Final: 61 frames. Thurston's Hall, London, England, 15–20 March 1937.
| Joe Davis England | 32–29 | Horace Lindrum Australia |
Day 1: 109–12 (50), 21–81, 76–45 (53), 30–95 (81), 73–21, 42–78, 70–49, 22–89 (75), 44–50, 83–37 Day 2: 58–65, 24–89, 95–25, 37–88 (70), 72–37, 36–80 (56), 98–22, 40–82 (73), 30–80 (55), 79–53 Day 3: 16–114 (80), 19–74, 93–37 (51), 14–105 (56), 78–15, 66–70, 45–54, 58–50, 13–107, 66–19 Day 4: 103–33 (103), 98–23 (66), 21–104 (93), 92–36, 110–23, 82–46, 29–95 (58), 56–92, 128–0, 34–51 Day 5: 59–46, 56–33, 68–61, 92–3, 8–80 (56), 120–1, 71–56, 81–34, 107–15 (93), 46–83 Day 6: 66–52, 44–73, 66–55, 25–78, 24–101 (58), 27–61, 63–65 (Lindrum 53), 63–42, 72–41, 38–83, 87–27 (62)

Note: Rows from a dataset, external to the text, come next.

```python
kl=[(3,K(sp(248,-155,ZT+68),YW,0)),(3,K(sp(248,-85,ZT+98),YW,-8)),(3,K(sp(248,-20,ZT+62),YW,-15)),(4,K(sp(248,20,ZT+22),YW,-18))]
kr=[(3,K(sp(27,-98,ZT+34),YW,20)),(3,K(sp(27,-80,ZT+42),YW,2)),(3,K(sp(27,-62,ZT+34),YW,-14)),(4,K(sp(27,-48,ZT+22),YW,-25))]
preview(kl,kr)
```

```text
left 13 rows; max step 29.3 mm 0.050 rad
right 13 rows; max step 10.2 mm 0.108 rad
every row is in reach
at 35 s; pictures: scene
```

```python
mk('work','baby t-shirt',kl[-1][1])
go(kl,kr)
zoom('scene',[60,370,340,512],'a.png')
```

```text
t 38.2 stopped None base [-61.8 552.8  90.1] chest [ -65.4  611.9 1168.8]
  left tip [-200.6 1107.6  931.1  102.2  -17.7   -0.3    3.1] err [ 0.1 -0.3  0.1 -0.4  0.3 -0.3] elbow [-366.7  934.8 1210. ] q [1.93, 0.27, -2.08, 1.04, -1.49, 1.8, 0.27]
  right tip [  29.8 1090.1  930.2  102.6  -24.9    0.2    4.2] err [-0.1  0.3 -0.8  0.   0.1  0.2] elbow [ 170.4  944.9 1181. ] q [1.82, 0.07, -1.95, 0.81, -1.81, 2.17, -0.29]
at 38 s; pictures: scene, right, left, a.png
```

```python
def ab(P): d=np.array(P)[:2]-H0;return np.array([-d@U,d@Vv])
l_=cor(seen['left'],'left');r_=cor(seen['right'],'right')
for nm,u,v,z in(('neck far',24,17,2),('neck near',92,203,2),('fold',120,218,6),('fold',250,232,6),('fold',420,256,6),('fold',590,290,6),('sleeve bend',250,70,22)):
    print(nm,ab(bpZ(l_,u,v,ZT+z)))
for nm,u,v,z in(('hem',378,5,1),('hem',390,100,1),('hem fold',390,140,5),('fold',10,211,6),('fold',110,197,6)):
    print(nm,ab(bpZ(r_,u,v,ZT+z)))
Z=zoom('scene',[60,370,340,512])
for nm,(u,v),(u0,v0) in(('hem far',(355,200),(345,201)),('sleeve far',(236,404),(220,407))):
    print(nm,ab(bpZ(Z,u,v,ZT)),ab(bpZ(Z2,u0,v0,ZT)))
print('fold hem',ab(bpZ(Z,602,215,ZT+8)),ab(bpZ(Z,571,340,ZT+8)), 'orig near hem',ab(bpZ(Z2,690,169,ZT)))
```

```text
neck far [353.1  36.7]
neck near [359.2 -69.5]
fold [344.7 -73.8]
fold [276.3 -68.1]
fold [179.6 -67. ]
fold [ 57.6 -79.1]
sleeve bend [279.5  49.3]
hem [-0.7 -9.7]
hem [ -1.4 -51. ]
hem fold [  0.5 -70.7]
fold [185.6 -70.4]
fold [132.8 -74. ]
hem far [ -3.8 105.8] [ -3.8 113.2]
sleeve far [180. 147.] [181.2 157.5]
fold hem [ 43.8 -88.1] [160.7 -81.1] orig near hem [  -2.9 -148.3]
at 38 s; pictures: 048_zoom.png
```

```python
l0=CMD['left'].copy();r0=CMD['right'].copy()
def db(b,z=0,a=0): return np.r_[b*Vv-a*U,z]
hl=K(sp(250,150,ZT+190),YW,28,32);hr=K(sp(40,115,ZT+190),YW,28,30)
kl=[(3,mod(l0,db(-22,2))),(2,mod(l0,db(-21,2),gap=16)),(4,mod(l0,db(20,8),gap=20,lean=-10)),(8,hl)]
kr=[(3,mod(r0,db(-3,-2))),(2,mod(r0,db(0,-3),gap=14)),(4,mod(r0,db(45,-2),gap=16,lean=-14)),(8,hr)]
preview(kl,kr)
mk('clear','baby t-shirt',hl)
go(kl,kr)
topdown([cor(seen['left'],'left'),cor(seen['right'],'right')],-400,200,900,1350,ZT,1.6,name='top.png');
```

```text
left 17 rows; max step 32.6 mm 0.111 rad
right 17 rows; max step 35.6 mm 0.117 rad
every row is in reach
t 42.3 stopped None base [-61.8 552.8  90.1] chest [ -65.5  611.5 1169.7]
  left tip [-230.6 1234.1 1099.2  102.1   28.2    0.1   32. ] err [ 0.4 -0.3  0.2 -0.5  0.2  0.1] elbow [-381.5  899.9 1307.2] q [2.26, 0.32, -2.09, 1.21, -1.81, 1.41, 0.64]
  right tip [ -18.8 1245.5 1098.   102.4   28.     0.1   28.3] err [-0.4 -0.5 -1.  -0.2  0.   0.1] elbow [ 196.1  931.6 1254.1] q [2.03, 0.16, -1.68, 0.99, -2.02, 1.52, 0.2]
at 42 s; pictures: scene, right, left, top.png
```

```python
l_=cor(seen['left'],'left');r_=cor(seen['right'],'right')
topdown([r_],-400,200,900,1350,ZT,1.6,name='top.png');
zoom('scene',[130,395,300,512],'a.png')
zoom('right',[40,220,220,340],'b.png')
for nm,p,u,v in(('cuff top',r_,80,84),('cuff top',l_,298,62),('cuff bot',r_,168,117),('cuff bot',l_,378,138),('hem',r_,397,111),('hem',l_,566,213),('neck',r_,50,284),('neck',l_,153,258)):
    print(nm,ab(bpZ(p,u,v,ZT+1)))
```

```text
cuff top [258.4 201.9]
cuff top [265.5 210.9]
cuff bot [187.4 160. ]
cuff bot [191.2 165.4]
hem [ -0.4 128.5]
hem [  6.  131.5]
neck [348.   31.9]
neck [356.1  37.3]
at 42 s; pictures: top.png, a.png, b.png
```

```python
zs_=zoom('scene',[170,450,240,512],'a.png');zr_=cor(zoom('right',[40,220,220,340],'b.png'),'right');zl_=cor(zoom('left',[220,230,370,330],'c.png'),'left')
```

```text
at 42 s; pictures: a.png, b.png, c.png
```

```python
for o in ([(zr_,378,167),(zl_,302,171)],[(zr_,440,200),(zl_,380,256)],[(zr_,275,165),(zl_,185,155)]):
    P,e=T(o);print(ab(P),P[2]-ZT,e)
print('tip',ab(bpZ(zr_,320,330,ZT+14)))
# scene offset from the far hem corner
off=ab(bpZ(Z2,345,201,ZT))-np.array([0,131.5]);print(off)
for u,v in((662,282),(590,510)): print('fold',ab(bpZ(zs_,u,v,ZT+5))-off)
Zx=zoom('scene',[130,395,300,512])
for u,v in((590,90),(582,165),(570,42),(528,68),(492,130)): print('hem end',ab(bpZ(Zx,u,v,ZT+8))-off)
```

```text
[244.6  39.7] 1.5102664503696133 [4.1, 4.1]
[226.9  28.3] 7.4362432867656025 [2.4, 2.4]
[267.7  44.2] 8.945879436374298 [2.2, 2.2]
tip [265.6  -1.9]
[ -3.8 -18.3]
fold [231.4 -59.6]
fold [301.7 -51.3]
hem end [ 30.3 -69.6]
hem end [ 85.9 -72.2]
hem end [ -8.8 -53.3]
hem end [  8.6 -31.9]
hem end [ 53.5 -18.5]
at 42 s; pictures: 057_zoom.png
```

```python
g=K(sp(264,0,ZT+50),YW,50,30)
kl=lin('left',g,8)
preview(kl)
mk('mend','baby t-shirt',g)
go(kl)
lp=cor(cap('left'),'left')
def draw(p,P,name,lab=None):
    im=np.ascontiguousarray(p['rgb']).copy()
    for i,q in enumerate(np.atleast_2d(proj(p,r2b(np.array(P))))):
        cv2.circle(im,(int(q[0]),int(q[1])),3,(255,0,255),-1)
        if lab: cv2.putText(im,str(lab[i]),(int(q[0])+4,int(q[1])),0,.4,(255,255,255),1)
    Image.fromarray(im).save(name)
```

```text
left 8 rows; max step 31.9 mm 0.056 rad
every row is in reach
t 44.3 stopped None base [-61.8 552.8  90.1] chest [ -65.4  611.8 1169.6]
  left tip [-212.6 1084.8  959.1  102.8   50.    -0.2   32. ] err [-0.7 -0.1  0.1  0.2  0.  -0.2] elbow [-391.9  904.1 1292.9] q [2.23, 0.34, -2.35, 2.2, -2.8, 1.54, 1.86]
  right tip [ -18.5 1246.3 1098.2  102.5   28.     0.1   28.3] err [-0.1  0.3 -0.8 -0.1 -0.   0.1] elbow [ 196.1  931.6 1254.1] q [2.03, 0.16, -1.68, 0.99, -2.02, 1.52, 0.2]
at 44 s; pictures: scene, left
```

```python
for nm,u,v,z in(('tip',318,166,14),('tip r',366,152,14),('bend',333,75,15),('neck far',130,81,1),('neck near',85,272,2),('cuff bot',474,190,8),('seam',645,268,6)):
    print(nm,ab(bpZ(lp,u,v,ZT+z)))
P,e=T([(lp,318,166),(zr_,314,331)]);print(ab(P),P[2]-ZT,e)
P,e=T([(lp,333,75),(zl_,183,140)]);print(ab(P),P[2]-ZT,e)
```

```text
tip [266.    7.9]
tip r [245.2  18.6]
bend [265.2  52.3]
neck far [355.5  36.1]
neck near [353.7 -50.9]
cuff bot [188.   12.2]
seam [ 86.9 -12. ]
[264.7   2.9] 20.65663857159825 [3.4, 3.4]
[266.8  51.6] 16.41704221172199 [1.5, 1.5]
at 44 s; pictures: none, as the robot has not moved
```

Davis had won the match 31–28 before dead frames were played.

==Qualifying==
Withers and Fred Davis played at Thurston's Hall from 7 to 9 January. It was the championship debut for both players. Joe Davis was playing Tom Newman in a 71-frame handicap match on the same days which meant that the Withers and Fred Davis match was played earlier in the day than usual with two sessions at 11:30 am and 5:15 pm. Withers took a decisive 16–13 lead on the final evening, and the match ended with him 17–14 ahead.

== Century breaks ==
The 103 break by Horace Lindrum was the first century break in the final of the World Snooker Championship.